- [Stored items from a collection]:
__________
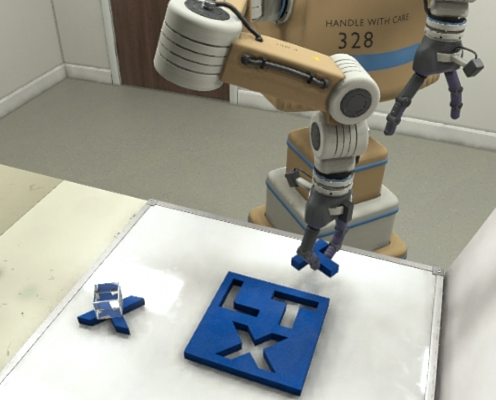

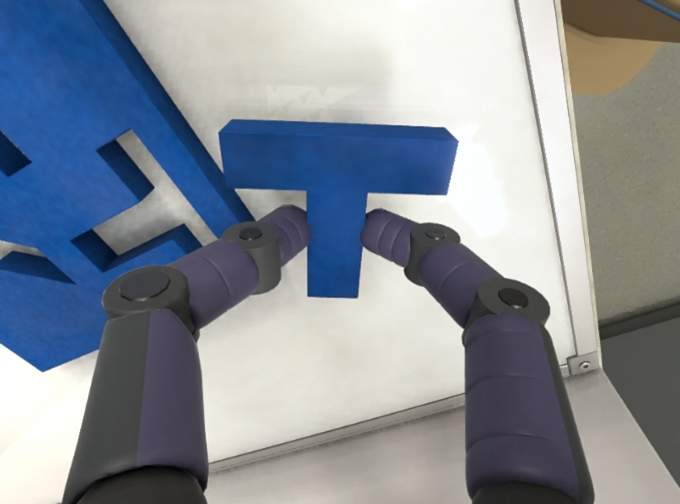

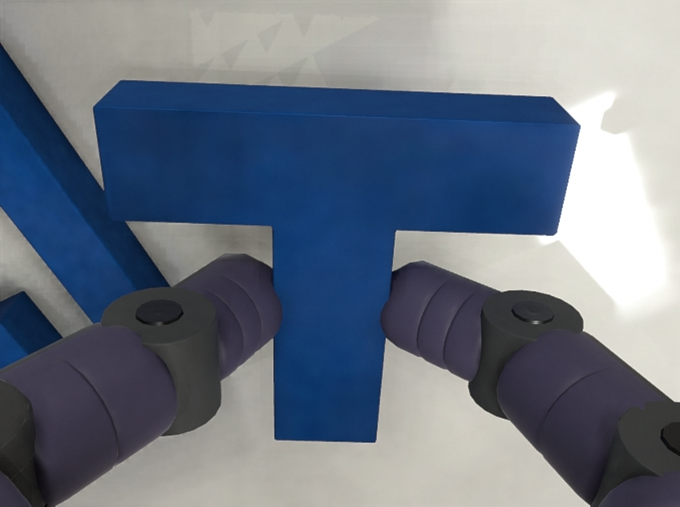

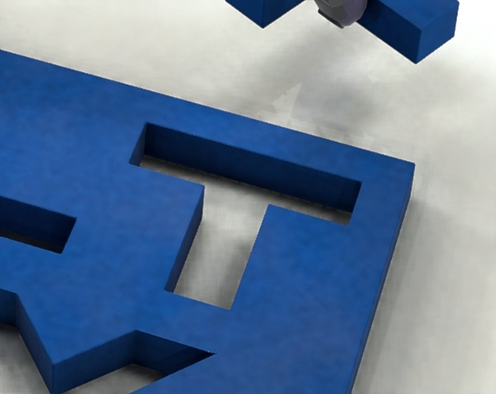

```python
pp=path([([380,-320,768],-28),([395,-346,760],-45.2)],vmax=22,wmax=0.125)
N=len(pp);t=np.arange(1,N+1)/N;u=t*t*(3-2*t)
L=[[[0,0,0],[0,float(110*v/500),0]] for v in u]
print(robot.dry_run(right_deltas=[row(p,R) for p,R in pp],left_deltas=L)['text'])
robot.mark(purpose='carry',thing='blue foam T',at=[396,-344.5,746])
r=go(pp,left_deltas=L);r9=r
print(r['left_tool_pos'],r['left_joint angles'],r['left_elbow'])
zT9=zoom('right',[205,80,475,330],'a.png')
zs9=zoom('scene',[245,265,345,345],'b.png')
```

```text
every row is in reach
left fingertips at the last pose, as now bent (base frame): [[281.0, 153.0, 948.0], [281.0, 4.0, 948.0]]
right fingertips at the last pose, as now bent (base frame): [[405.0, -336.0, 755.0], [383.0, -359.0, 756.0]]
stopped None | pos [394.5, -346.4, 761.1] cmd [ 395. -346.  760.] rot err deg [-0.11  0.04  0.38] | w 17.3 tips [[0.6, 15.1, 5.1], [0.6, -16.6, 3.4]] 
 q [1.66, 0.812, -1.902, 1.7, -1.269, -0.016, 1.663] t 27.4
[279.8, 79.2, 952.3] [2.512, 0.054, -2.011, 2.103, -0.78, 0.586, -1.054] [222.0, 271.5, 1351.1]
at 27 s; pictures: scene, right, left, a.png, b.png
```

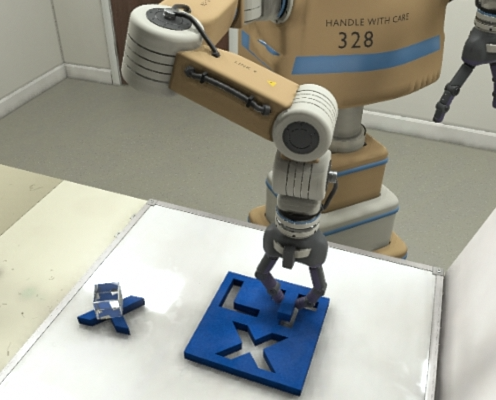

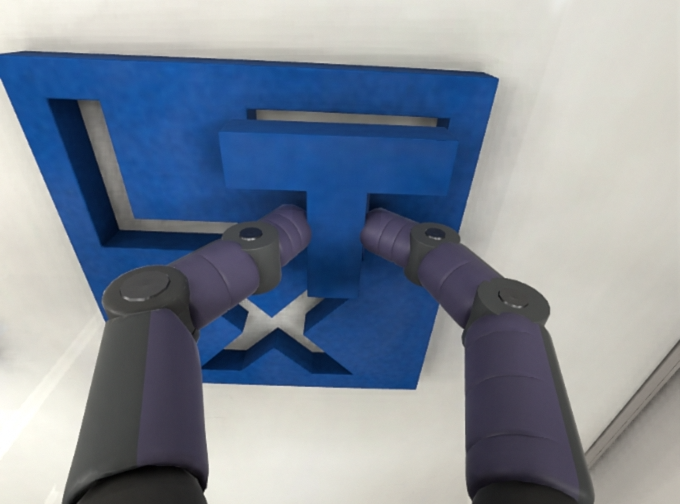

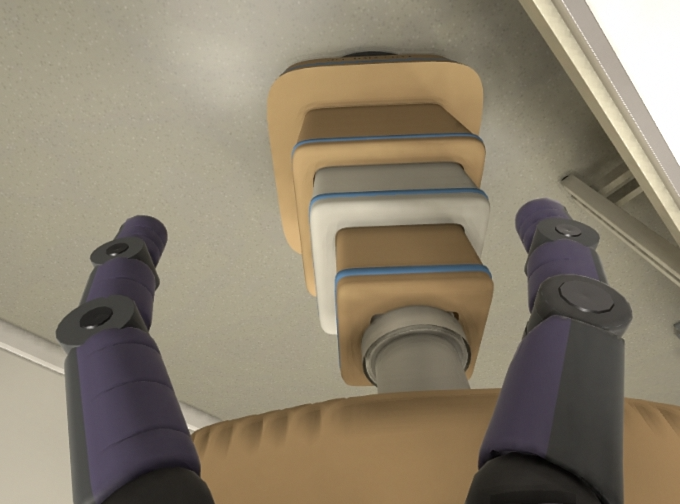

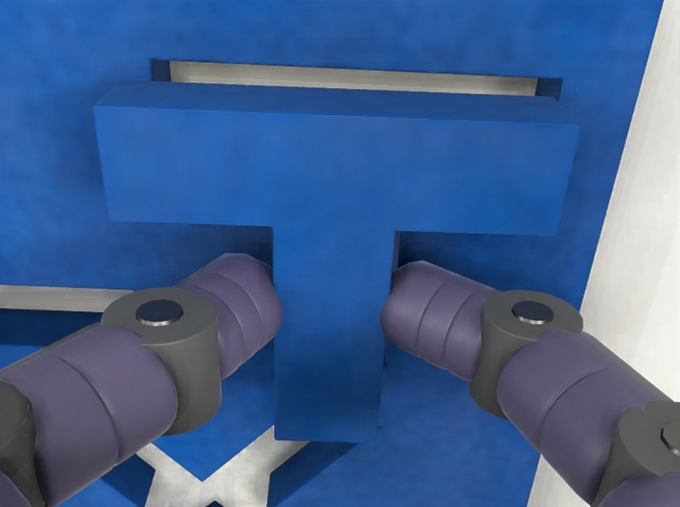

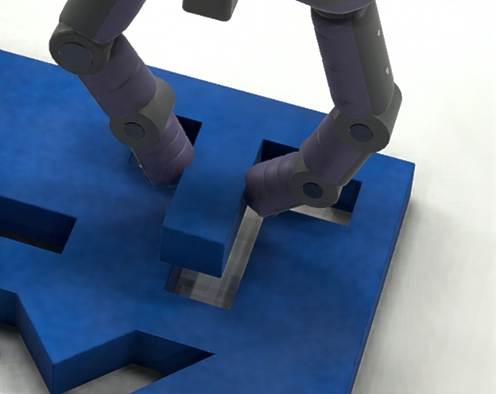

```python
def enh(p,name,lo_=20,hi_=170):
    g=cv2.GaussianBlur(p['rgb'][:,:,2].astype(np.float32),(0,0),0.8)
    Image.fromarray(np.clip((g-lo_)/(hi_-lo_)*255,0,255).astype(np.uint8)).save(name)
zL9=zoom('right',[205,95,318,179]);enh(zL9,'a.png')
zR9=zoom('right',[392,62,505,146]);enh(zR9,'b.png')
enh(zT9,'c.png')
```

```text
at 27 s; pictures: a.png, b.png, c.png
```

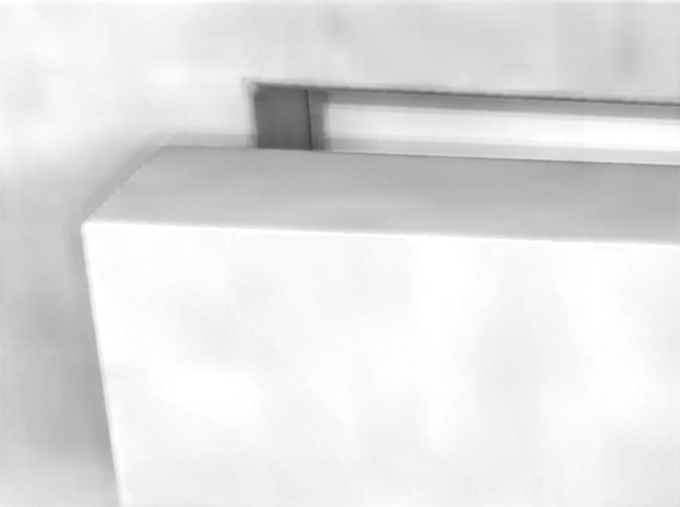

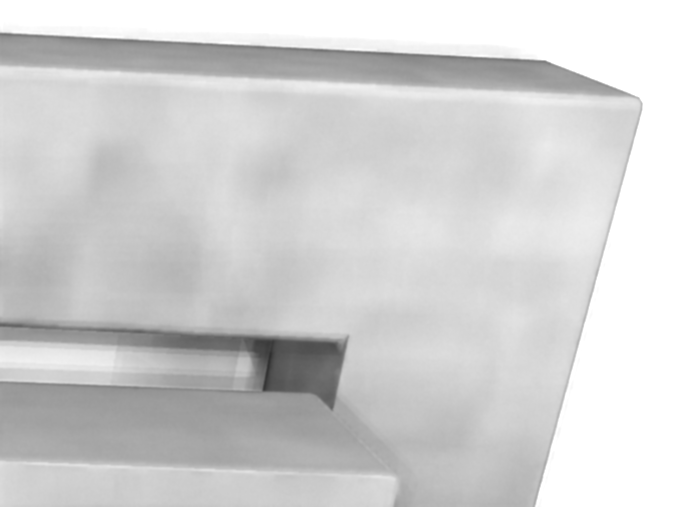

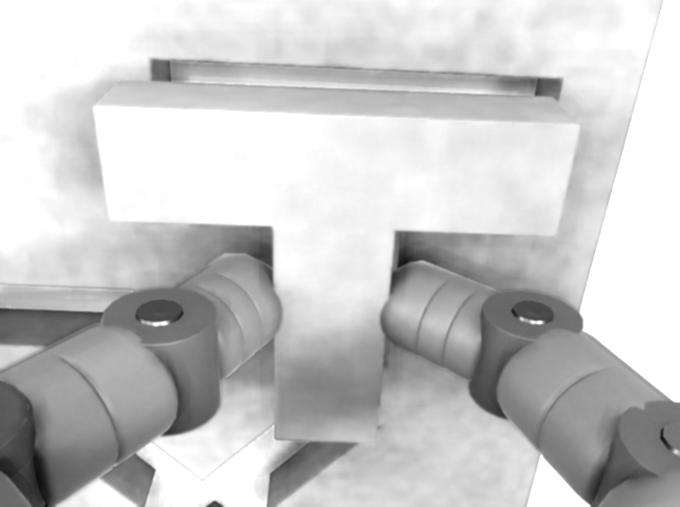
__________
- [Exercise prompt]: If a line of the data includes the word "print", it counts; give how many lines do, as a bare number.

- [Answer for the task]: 2